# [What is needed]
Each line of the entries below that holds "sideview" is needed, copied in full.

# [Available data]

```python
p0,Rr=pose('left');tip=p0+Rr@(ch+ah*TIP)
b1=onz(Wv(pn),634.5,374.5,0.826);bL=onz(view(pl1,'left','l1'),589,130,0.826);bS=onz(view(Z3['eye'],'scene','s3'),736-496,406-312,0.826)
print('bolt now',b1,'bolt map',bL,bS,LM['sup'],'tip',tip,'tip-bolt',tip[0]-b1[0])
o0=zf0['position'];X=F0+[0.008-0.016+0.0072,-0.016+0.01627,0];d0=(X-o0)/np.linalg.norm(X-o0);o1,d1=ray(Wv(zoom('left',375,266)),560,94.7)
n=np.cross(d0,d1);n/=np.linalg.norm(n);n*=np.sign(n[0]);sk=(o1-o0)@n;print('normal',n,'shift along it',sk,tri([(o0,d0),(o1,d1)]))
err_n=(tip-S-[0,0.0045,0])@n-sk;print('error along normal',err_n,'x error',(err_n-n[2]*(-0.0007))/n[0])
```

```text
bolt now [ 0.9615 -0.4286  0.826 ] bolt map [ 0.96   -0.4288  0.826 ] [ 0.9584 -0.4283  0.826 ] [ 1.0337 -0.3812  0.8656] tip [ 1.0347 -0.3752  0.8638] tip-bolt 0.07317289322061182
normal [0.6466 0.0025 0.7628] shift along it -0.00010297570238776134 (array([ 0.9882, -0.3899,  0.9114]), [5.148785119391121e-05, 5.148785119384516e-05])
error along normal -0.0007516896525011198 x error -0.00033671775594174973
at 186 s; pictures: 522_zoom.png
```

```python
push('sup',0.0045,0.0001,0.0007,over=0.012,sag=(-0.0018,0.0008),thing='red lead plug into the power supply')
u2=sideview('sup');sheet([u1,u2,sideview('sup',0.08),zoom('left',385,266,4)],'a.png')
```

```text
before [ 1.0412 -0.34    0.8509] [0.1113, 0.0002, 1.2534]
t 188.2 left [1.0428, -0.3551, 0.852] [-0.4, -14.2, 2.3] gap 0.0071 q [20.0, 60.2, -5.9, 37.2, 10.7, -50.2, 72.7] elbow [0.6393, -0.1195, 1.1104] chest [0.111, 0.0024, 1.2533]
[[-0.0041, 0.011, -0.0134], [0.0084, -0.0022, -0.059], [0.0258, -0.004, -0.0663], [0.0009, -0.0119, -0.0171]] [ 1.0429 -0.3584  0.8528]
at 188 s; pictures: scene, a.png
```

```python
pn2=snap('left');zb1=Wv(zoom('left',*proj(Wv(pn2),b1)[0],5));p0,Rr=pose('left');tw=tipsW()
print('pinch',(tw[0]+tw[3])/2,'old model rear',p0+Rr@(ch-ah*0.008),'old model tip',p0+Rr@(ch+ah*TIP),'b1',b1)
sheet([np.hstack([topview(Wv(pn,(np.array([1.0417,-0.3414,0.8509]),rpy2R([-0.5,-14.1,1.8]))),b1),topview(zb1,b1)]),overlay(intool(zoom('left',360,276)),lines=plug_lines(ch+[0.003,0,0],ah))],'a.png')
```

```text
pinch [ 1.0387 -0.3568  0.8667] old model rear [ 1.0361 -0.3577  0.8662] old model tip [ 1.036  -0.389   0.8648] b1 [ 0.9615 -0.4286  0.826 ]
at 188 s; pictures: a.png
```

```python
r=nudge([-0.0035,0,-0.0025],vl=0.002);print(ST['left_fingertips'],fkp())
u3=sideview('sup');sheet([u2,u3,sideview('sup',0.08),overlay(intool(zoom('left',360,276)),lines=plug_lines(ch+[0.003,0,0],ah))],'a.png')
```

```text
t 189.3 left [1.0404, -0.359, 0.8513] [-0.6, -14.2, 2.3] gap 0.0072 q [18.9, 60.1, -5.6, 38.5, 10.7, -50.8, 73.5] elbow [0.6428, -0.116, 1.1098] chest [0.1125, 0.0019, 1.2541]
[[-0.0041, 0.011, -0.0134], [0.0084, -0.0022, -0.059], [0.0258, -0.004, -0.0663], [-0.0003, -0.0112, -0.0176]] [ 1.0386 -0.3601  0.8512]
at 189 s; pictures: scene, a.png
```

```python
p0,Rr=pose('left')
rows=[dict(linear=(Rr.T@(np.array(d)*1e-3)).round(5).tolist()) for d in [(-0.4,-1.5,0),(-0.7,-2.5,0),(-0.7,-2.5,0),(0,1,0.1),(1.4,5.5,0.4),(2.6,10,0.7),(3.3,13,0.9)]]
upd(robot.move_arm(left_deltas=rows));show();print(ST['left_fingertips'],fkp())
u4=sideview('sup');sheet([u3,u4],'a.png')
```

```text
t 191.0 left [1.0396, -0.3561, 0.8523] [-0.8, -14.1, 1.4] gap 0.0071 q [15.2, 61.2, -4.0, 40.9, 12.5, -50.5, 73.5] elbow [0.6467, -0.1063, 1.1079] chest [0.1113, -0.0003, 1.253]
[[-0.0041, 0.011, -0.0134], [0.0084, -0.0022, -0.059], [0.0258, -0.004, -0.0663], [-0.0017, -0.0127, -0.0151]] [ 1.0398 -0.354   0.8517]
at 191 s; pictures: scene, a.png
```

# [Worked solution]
u2=sideview('sup');sheet([u1,u2,sideview('sup',0.08),zoom('left',385,266,4)],'a.png')
u3=sideview('sup');sheet([u2,u3,sideview('sup',0.08),overlay(intool(zoom('left',360,276)),lines=plug_lines(ch+[0.003,0,0],ah))],'a.png')
u4=sideview('sup');sheet([u3,u4],'a.png')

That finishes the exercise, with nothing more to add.